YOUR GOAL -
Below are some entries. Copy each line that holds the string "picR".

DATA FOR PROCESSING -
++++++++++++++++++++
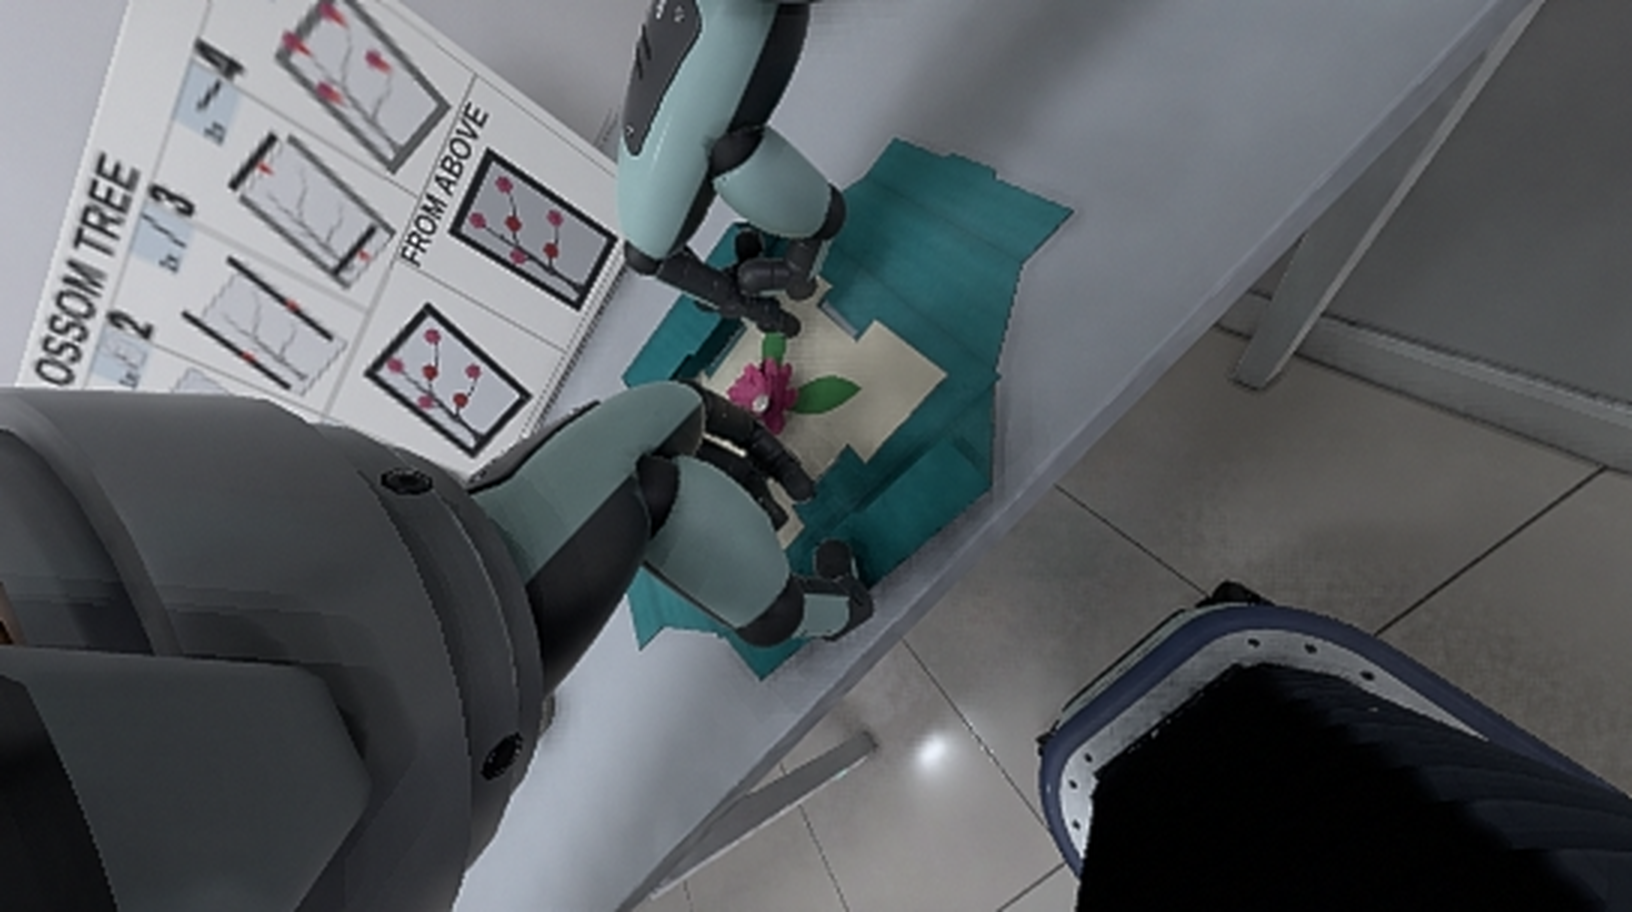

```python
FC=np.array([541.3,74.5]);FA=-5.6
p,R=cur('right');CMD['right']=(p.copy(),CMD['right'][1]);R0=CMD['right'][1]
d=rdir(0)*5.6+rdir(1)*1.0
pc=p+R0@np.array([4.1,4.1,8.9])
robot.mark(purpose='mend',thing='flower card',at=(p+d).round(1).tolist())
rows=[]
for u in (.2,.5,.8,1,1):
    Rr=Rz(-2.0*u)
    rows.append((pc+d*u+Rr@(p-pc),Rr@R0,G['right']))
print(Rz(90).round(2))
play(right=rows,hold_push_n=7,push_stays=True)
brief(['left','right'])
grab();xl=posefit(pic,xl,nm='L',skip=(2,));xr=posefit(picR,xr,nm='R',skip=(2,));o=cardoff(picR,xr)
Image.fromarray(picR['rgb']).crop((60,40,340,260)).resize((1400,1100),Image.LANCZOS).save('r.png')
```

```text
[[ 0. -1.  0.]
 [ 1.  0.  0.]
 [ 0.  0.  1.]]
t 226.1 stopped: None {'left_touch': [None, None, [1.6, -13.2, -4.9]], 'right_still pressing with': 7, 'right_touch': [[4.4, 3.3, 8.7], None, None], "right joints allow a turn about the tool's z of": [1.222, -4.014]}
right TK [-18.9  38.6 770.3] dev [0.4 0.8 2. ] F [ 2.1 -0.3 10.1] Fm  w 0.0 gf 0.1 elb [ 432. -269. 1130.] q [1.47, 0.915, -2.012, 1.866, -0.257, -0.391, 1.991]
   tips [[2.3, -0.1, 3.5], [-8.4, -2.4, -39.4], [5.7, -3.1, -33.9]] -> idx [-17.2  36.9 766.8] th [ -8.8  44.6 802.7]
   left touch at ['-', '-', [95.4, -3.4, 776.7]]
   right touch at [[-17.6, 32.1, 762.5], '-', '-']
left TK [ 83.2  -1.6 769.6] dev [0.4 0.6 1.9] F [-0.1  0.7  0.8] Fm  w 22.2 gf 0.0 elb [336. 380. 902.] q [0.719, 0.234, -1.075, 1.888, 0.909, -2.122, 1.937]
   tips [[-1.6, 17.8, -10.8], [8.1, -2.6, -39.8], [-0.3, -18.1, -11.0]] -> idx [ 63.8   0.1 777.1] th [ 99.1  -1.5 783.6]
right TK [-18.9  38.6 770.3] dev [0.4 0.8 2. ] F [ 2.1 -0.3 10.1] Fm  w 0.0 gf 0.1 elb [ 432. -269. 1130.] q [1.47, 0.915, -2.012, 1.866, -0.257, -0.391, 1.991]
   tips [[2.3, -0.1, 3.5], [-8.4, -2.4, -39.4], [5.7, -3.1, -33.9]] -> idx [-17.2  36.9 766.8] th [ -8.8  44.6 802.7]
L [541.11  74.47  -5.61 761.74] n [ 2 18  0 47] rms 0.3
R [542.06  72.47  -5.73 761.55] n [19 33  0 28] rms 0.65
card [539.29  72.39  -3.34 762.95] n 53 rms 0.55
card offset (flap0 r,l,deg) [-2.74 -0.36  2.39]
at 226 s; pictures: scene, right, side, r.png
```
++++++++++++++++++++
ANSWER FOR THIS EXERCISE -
grab();xl=posefit(pic,xl,nm='L',skip=(2,));xr=posefit(picR,xr,nm='R',skip=(2,));o=cardoff(picR,xr)
Image.fromarray(picR['rgb']).crop((60,40,340,260)).resize((1400,1100),Image.LANCZOS).save('r.png')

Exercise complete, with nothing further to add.